Дениза неслышно подошла к ним, выступив из темноты, и взяла Бертрана за руку.

— Кто это толкует здесь о восторгах и упоении?..

— Господин Шмит и Шатобриан, сударыня. Но оба они — жертвы иллюзии… Дни очарования мимолетны, их насчитываешь всего два-три, ну, десять… Зато пробуждение ужасно… Когда мне надо излечить какого-нибудь юношу от опасных желаний, я говорю ему: «Предположите, что то, чего вы желаете, — осуществилось, потом представьте себе, что за этим последует: „Я завоевал ее… Отлично… Она прекрасна… Прошла неделя… Она чуточку менее прекрасна, чем мне казалось… Прошел месяц… Она мне звонит по телефону, требует от меня писем, отнимает у меня время… Прошло два месяца… Она твердит все одно и то же… Она мне надоела. Она мне пишет… и пишет плохо…“»

— Все это так, господин аббат, но в дни упоения всего этого представить себе невозможно.

— Ах, господин Шмит, все вы, неверующие, похожи на мотыльков, которые пляшут в лучах солнца и не задумываются о том, что к вечеру их уже не станет.

— А как же иначе, господин аббат?

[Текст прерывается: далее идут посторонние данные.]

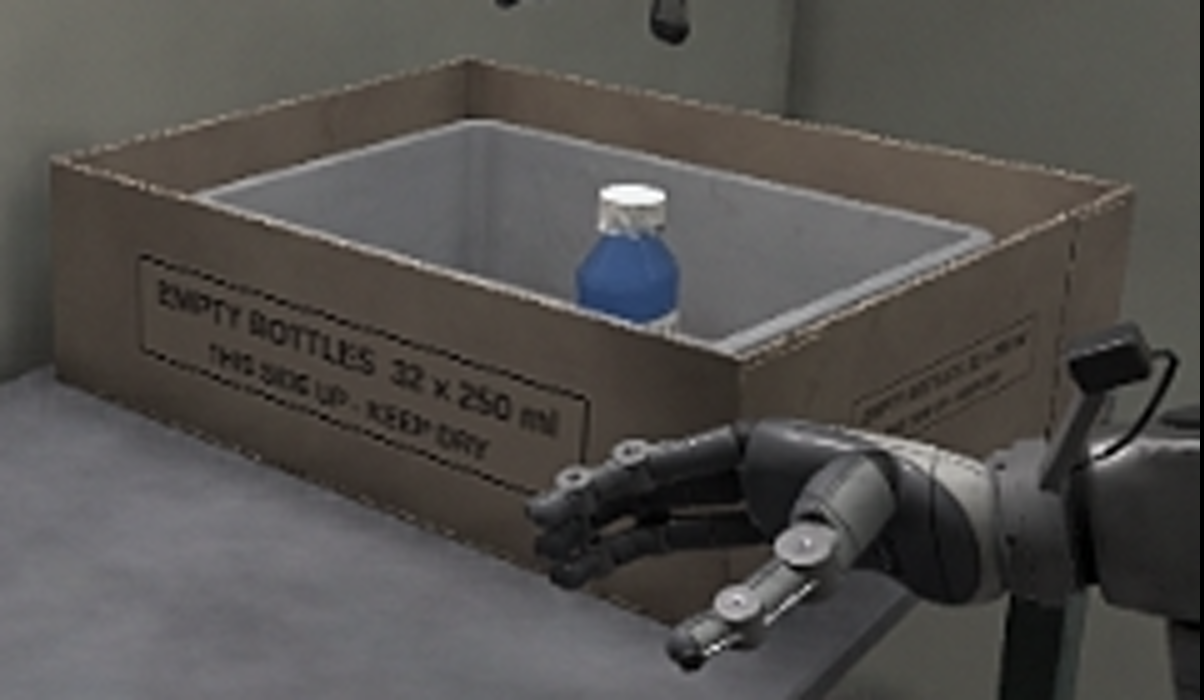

Раз я мотылек, значит, и мысли у меня должны быть безмятежные, как у мотылька.

— Завидую вам, — сказала Дениза, — сама я, как и аббат, постоянно думаю о смерти.

— Это потому, сударыня, что вы более христианка, чем это вам кажется, — ответил аббат. — А вы, господин Шмит, вообще не имеете права быть счастливым. Искусству и религии страдания необходимы.

— Вы романтик, господин аббат.

По небу, усеянному золотой россыпью, пронеслась падучая звезда.

— Скорее загадайте желание, — сказал Бертран Денизе.

Она ответила серьезно:

— Я загадала… вернее, повторила то же, что загадала на Новый год.

— А что именно, Дениза?

Она запнулась.

— Вы очень удивитесь… Я хотела бы в этом году умереть… Да, умереть… Я еще хороша собою, я не совершила ничего дурного, непоправимого, мне страшно, что в конце концов я не удержусь…

Она сняла руку с руки Бертрана и вдруг обратилась к аббату:

— Господин аббат, мне хотелось бы поговорить с вами о дочке…

Бертран отошел от них и стал в потемках искать другого собеседника. Изабелла и Монте сидели в креслах около террасы. Он расслышал, что Монте говорит о выборах президента и о том, как он накануне посетил Бриана.

— Он принял нас и был полон добродушия и скептицизма… Мы ему сказали: «Страна хочет видеть вас у власти». «Не будем преувеличивать», — ответил Бриан. Я очень ценю его; такой простой человек!

Бертран пошел вдоль балюстрады и, пройдя несколько шагов, встретился с доктором Биасом, о котором ему часто рассказывала Дениза.

— Это вы, господин Шмит? — спросил Биас. — Вы один?

— Я только что расстался с аббатом.

— Что вам говорил аббат?

— Что говорил? Дайте вспомнить… Говорил, что я не имею права быть счастливым…

— Он прав… прав вполне… Только страдания формируют талант.

— А кто же не страдает, доктор? Вам-то это должно быть известно лучше, чем кому-либо.

— Это верно. Но я скажу так: писатель должен культивировать в себе страдания и не давать покоя своим нервам. Он выявляет лучшие стороны своего дара, только когда доводит себя до такого состояния, что уже не может не кричать от боли… только когда касается самых чувствительных струн… У меня на этот счет особая теория, и я изложу ее вам безжалостно: современные писатели не проникают в глубины народных масс потому, что недостаточно знакомы с нищетой. Страдания бедняка — вот великая трагедия, а в ваших книгах она не находит отражения. Она чувствуется в «Отверженных», порой у Бальзака, у Достоевского…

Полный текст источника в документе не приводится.